This election tests Coloradans’ willingness to act on class envy | CALDARA

Jon Caldara

Everyone knows there’s no such thing as a free lunch. All the same Colorado voters will be tested this fall if they know that.

Expectations are that modern, middle-class Coloradans will deny the “no such thing as a free lunch” truism. They will likely double-down on buying their kids “free school lunch,” with other people’s money, without acknowledging what depraved values they are modeling for their children in the process.

Statewide referred measures LL and MM allow the state to keep excess tax revenue from our sputtering, over-budget new “free school lunch” program and increase taxes on families who make more than $300,000.

Yes, this issue has tax and fiscal repercussions, but really this election is a morality play: who are we and what do we value.
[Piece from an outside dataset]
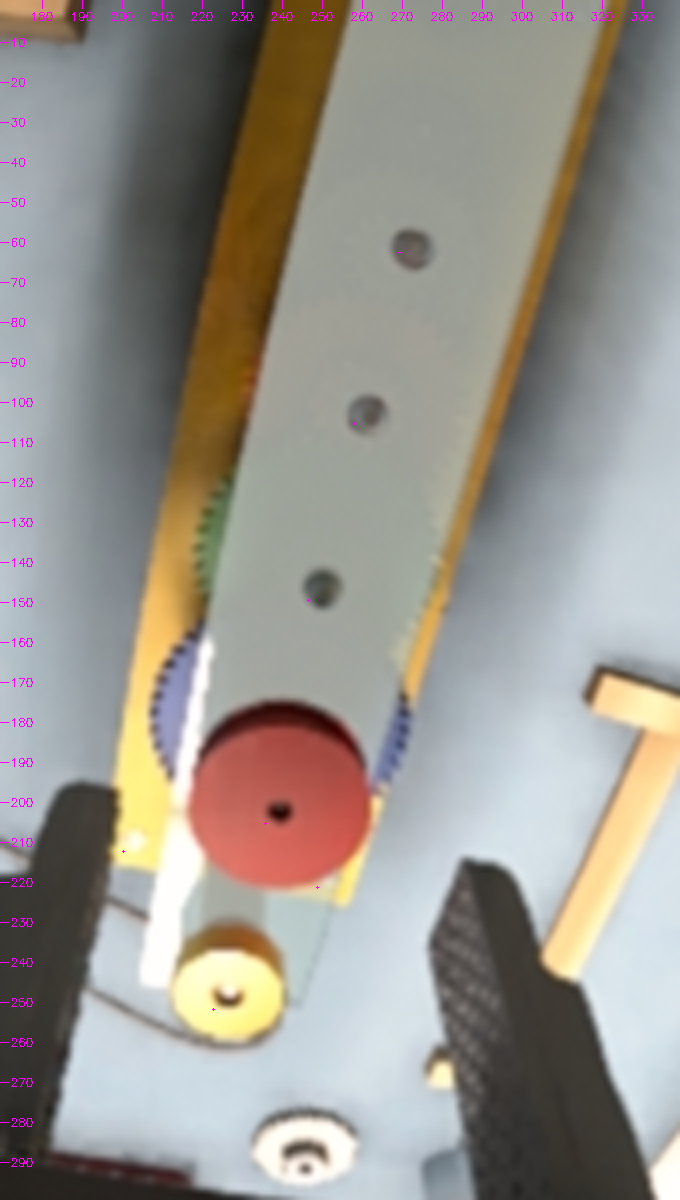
The election tests our willingness to act on our class envy.

Do we support taking even more money from people we’re jealous of and giving it to, not the neediest, but ourselves — the middle-class families more than able to buy Johnny his own lunchroom sandwich.
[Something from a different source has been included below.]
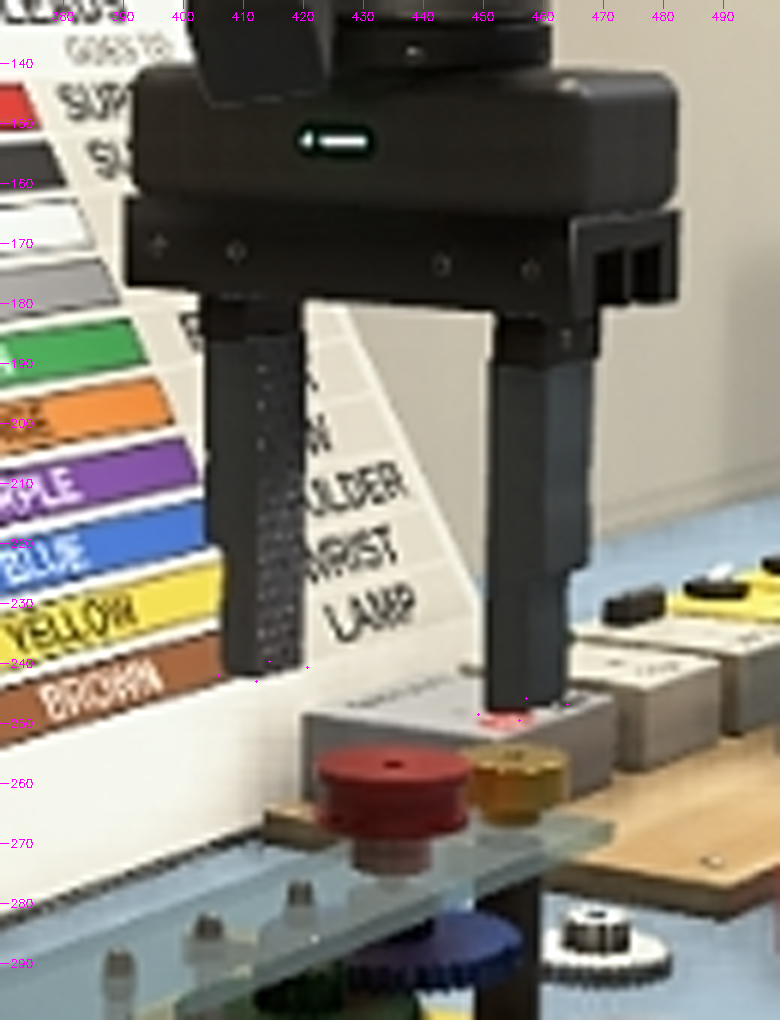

This election is a precise proxy vote, a barometer on our tolerance of class resentment, nannyism and central planning.

There was a time when proud middle-class families wouldn’t dream of taking a handout to buy their kids a meal or really much of anything. And the thought of that money coming only from your neighbor in the nicer house would have been even more repugnant. “What, do they think we are incapable of paying for our kids’ lunch?! Do they think we can’t make good decisions on what to feed our kid? Are we wards of the state now?!”

Of course, those were our values before we turned our state into a progressive paradise. That was then. Today our learned resentment of the “wealthy” who oppress us tempts us to find some way to get even.

Forcing them to buy our kids a “free” meal is the collectivist version of keying their car. It won’t break them, but it’ll cost them. And oh, they’ll know somebody hates them, but they won’t exactly know who.

Full tummies are needed for learning. We all agree providing free lunch for kids of poorer families is an important part of our social safety net. It’s what we used to do, and we all chipped in.

There might even be an argument to increase the number of families eligible for free or reduced lunch. Fine. Let’s all share the cost proportionately and increase the number of families who can participate.

But that’s not what we did. We passed Prop FF in 2022 to celebrate class warfare and force rich families to buy meals for just slightly less rich families. Economists, since they can’t converse with actual humans, call it a “moral hazard.” We can just call it perverse.

This election is an opportunity to observe our greater societal beliefs in a petri dish.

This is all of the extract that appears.